Your body is covered with microbes, inside and out. It might sound gross, but this is perfectly normal. Our bacterial cells far outnumber our human cells and research is showing that the more diverse those bacterial cells, the healthier we are. Here are some of the most common microorganisms that reside on our skin:

Propionibacteria are the most prevalent on sebaceous, or oily skin, such as nostrils, scalp, upper chest and back. They are lipophilic anaerobes, decomposing oily sebum secreted by our glands to produce propionic acid. Although they are present in infants and babies, they become more prevalent around the onset of puberty, as the sebaceous glands increase their output. One of the bacterial strains, Propionibacterium acnes, is thought to be responsible for inflammation of the glands that can lead to acne.

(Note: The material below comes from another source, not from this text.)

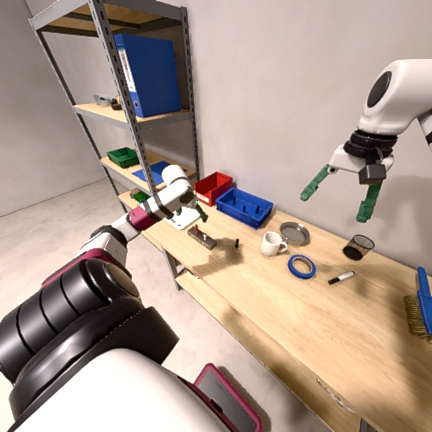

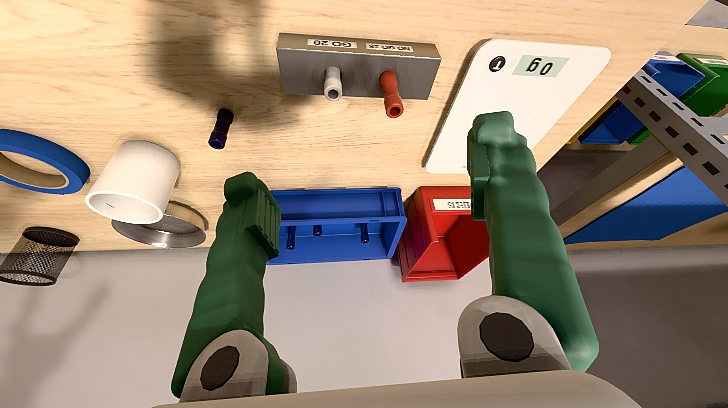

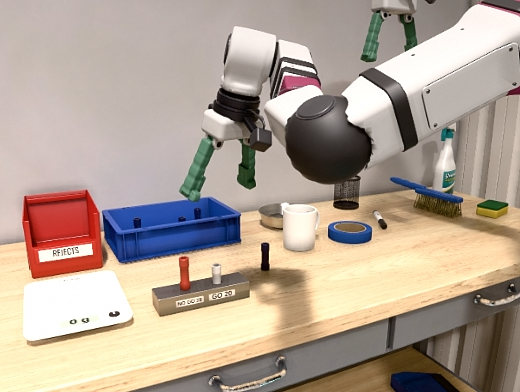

Staphylococci have their name derived from Greek word for grape, as their colonies resemble grape clusters. They reside predominantly in the moist areas of the body, such as the armpit, the elbow crease, etc. As aerobic bacteria, they produce lactic acid that lowers the pH of the skin and controls growth of other microorganisms. They are particularly prevalent on the skin of babies and infants, their relative abundance decreasing with age. While normally harmless, certain species of staphylococci, such as S. aureus, can act as human pathogens. Methicilin-resistant S. aureus (MRSA) infections are a difficult public health problem in hospitals and beyond.

Corynebacteria are rod-shaped and mostly innocuous. They also prefer moist environments, such as the navel or back of the knee. They grow slowly, even when food is abundant.

Betaproteobacteria are a diverse group, which includes Nitrosomonas, currently excluded from human skin. They are the most prevalent group in dry areas such as the forearms. These bacteria are also the bacteria that dog owners have the most in common with their dogs Malassezia are actually fungi and get an honorable mention. They are found on our skin in large quantities and are typically harmless. However, certain species can cause dandruff or skin discoloration.